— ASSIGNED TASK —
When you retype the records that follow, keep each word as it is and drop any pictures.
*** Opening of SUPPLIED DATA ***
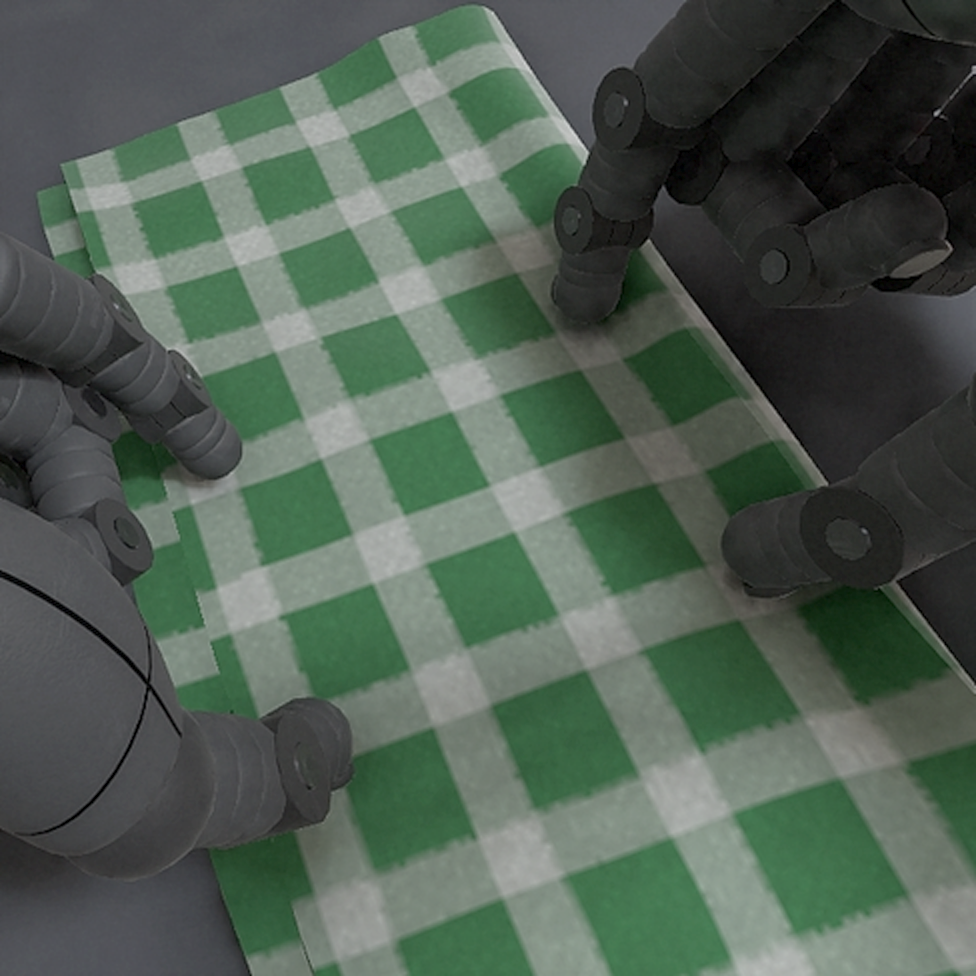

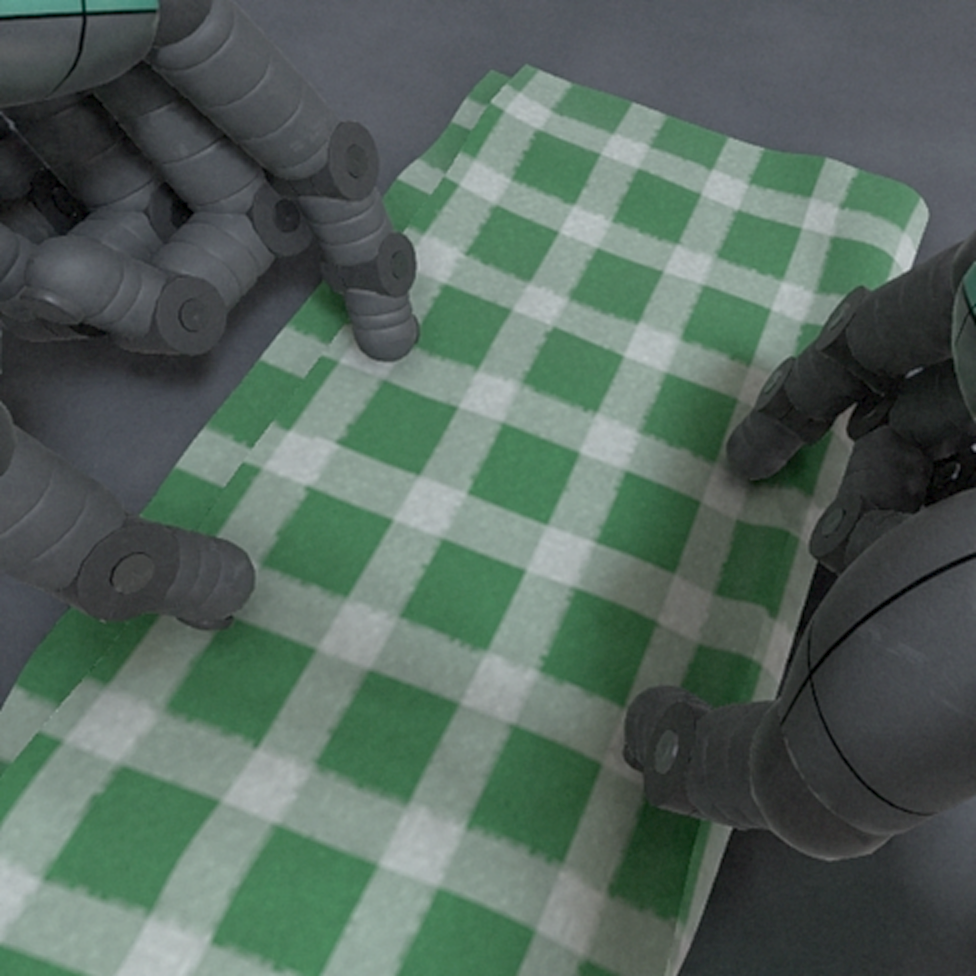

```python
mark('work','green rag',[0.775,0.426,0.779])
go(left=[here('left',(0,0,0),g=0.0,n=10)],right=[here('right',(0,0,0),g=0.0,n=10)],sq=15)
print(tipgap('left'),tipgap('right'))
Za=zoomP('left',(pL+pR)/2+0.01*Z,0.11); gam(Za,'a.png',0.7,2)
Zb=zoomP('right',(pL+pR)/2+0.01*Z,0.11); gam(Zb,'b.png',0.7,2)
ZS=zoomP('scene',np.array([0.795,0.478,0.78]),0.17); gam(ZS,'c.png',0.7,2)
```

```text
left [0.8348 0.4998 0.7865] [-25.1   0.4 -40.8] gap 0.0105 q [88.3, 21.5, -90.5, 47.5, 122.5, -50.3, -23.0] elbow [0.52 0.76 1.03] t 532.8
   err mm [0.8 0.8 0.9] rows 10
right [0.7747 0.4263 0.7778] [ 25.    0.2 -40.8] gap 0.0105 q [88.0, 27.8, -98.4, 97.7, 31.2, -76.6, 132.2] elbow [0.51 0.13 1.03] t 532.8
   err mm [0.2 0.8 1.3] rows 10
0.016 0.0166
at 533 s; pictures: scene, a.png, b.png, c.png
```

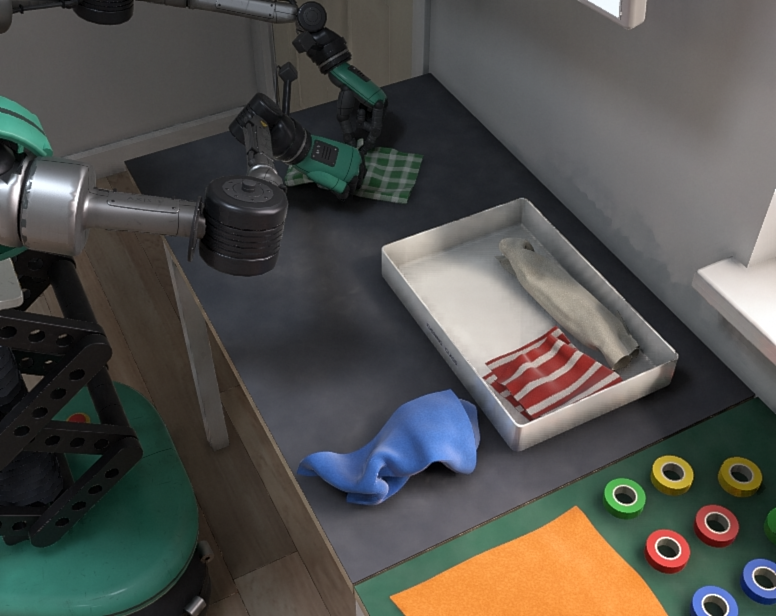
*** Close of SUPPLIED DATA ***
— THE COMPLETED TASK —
```python
mark('work','green rag',[0.775,0.426,0.779])
go(left=[here('left',(0,0,0),g=0.0,n=10)],right=[here('right',(0,0,0),g=0.0,n=10)],sq=15)
print(tipgap('left'),tipgap('right'))
Za=zoomP('left',(pL+pR)/2+0.01*Z,0.11); gam(Za,'a.png',0.7,2)
Zb=zoomP('right',(pL+pR)/2+0.01*Z,0.11); gam(Zb,'b.png',0.7,2)
ZS=zoomP('scene',np.array([0.795,0.478,0.78]),0.17); gam(ZS,'c.png',0.7,2)
```

```text
left [0.8348 0.4998 0.7865] [-25.1   0.4 -40.8] gap 0.0105 q [88.3, 21.5, -90.5, 47.5, 122.5, -50.3, -23.0] elbow [0.52 0.76 1.03] t 532.8
   err mm [0.8 0.8 0.9] rows 10
right [0.7747 0.4263 0.7778] [ 25.    0.2 -40.8] gap 0.0105 q [88.0, 27.8, -98.4, 97.7, 31.2, -76.6, 132.2] elbow [0.51 0.13 1.03] t 532.8
   err mm [0.2 0.8 1.3] rows 10
0.016 0.0166
at 533 s; pictures: scene, a.png, b.png, c.png
```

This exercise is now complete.